Date created: 28 November 1996
Last modified: 18 November 1997Maintained by: John Quiggin John Quiggin
Sep 28 , 1994
Now that the compromise decision to sell long leases on Australian airports has been made, what can we expect? Much remains unclear, including the extent to which foreign airport operating companies will ultimately be permitted to create networks and the way in which unprofitable airports will (or will not) be subsidised in the future. What is clear is that, in the long run, we can expect higher airfares and higher taxes.
The reason we can expect higher airfares is simple. The estimated price for an outright sale of the FAC, either as a going concern or in a couple of pieces was $2 billion. The current sale conditions are much less attractive. The restrictions on multiple airport ownership must imply a substantial loss in operating efficiency. The history of similar restrictions in the media suggests the likelihood that years of costly manoeuvring will ultimately result in the emergence of one or two networks, probably foreign-owned. Nevertheless, the government's gesture in the direction of competition will almost certainly reduce the willingness of buyers to pay for the airports. Similarly, although the difference between a 50-year lease, a 99-year lease and an outright sale is trivial in terms of the present value of cash flows, potential buyers will rightly see a lease as offering less protection against unilateral renegotiation than a freehold title, and will reduce their bids accordingly.
Despite this, the government still intends to raise $2 billion from the sale of the leases. Given the good efficiency record of the FAC, the only way the leases can be made more profitable is if the government permits the lessees to charge higher price. The inter-airport competition promised by the government will not affect this in the slightest. The huge distances between Australian cities, the absence of any multiple-airport cities, and the absence of a significant 'hub-and-spoke' structure means that there is almost no potential for competition (competition between the nonstop Melbourne-Brisbane route and the alternative of Melbourne-Sydney-Brisbane is the most significant possibility and it is of little importance in the total Australian market). Hence the potential to extract monopoly profits is limited only by the potential for political resistance by groups like the tourist industry.
The reasons for expecting higher taxes are a little more complex. In the very short run, indeed, privatisation is seen as an alternative to tax increases. This simply reflects the fact that the (economically meaningless) budget deficit figure still plays a critical role in Australian politics and the proceeds of asset sales are counted as revenue for this purpose. Although the supine attitude of the Labor Party Left on the dismantling of the FAC has done them little credit, they should certainly be applauded for insisting on the production of separate capital and current accounts for government in future.
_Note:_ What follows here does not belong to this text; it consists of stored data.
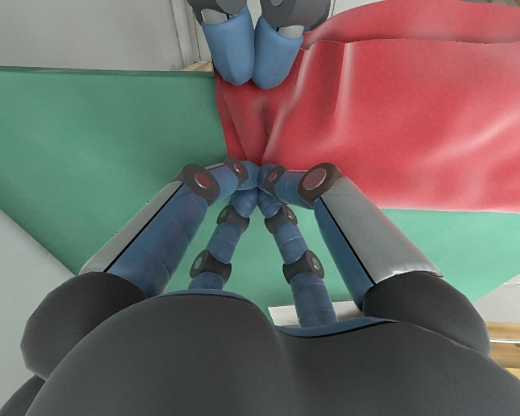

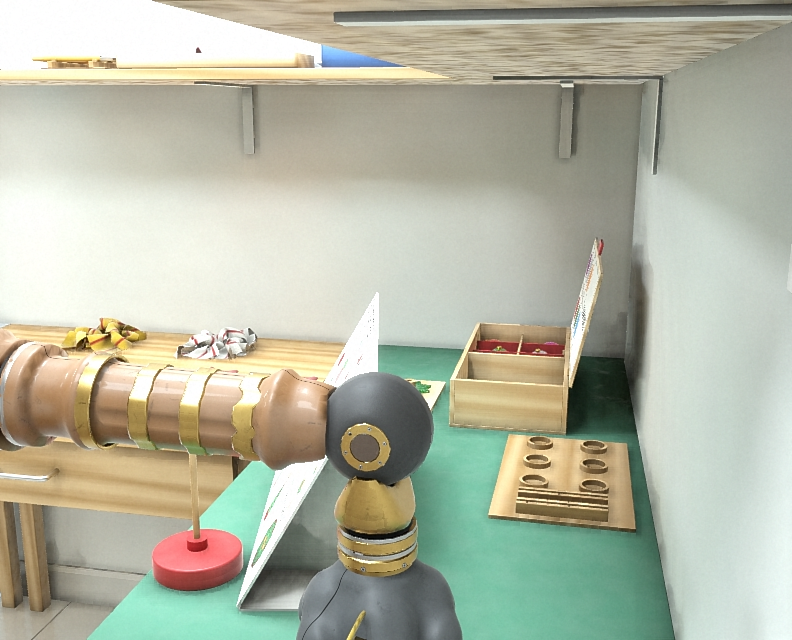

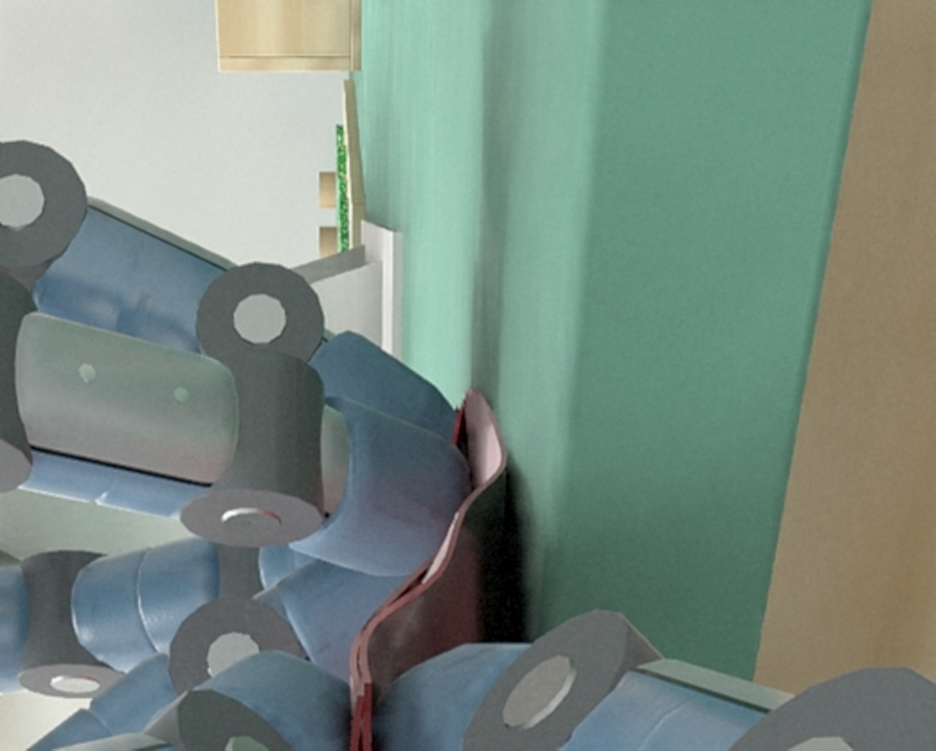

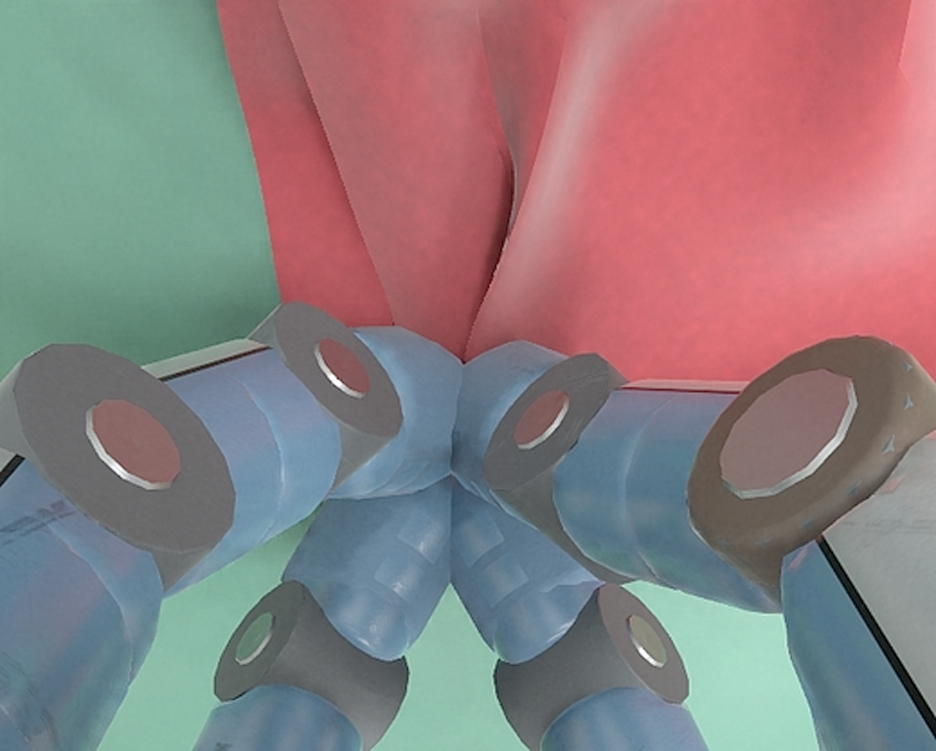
When this is done, part, though not all, of the illusory gains from privatisation will be eliminated from the public accounts. The remaining critical reform is the preparation of accounts on a whole-of-government basis, so that GBE profits (and not the arbitrarily determined payment of dividends to the Budget sector) are treated as income to the public sector.
Once these reforms are implemented it will become quite clear that privatisation serves, in general, to reduce the net worth of the public sector. If the proceeds of sales are used to pay off debt, the resulting savings in public debt interest can be compared to the flow of profits foregone by the sale. In a recent paper for the Australia Institute, I undertook this comparison for a number of actual and proposed privatisations, including British Telecom, the Commonwealth Bank and the large-scale privatisation proposed in the Fightback package. I found that, in every case, the savings in public debt interest fell short of the flow of profits foregone, sometimes by as much as 50 per cent. Thus, in the long run, privatisation entails a loss to the public sector which must be made up either by higher taxes or by reduced services.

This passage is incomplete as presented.